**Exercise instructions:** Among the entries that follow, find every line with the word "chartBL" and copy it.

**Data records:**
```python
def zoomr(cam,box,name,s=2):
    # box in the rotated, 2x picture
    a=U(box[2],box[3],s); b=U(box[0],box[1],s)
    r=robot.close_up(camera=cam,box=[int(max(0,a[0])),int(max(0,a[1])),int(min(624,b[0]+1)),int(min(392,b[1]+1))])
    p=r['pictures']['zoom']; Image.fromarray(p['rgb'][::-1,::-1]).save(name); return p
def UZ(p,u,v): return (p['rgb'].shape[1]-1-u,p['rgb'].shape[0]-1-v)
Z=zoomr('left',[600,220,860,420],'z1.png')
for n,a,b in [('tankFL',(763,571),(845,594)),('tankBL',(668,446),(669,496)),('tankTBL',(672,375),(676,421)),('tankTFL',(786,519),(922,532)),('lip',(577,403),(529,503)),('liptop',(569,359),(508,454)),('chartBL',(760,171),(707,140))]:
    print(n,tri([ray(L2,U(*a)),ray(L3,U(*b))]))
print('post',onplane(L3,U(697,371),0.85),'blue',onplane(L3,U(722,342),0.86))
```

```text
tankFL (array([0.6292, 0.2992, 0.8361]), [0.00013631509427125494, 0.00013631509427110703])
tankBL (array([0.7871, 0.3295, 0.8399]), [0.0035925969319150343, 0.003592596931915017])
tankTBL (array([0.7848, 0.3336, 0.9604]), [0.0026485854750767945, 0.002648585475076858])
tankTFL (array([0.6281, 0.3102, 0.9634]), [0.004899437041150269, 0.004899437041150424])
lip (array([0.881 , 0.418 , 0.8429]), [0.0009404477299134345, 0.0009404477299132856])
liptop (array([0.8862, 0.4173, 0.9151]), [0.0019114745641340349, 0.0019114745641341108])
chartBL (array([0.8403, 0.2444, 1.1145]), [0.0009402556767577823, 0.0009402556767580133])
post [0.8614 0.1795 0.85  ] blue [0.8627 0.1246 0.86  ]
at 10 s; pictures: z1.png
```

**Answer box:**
for n,a,b in [('tankFL',(763,571),(845,594)),('tankBL',(668,446),(669,496)),('tankTBL',(672,375),(676,421)),('tankTFL',(786,519),(922,532)),('lip',(577,403),(529,503)),('liptop',(569,359),(508,454)),('chartBL',(760,171),(707,140))]:
chartBL (array([0.8403, 0.2444, 1.1145]), [0.0009402556767577823, 0.0009402556767580133])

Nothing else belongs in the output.